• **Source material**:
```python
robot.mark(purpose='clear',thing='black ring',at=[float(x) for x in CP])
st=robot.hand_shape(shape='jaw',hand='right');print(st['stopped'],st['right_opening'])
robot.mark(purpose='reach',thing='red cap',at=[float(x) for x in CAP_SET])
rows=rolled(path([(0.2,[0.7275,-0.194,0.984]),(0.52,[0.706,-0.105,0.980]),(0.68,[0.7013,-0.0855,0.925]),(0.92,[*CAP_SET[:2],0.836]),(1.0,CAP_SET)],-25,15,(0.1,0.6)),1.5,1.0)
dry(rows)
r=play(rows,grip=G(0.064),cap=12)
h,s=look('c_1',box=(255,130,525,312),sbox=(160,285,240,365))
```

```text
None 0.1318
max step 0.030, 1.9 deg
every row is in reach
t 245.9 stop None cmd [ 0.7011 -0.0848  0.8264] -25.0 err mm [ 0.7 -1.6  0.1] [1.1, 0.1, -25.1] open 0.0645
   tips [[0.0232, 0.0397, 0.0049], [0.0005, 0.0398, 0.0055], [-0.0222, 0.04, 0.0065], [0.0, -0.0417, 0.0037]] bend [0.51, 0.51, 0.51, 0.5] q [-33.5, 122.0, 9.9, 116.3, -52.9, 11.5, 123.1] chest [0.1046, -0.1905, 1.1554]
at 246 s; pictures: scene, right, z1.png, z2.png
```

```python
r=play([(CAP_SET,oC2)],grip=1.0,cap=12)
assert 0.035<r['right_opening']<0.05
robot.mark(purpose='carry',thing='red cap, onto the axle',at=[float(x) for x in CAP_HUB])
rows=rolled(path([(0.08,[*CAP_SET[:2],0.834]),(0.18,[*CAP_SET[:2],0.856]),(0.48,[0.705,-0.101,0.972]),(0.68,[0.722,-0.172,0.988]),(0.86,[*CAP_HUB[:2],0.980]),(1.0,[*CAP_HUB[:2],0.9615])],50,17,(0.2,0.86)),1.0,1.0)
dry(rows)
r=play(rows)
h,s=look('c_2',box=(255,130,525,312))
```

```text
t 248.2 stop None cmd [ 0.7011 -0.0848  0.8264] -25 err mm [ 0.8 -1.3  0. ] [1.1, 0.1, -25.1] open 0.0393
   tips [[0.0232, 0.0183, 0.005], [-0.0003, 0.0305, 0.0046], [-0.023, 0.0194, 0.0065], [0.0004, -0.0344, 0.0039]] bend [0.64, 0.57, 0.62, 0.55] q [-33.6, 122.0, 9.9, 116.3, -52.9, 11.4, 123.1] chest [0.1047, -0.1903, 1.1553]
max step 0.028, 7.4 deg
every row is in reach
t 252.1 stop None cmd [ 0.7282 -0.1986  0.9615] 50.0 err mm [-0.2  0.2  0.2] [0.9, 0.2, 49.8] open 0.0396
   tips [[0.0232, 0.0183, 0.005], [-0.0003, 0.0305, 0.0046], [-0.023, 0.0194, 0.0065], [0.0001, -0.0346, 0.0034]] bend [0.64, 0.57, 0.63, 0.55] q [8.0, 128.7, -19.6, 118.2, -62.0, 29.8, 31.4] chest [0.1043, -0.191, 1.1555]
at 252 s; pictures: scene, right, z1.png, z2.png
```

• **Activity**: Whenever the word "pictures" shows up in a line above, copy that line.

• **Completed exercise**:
at 246 s; pictures: scene, right, z1.png, z2.png
at 252 s; pictures: scene, right, z1.png, z2.png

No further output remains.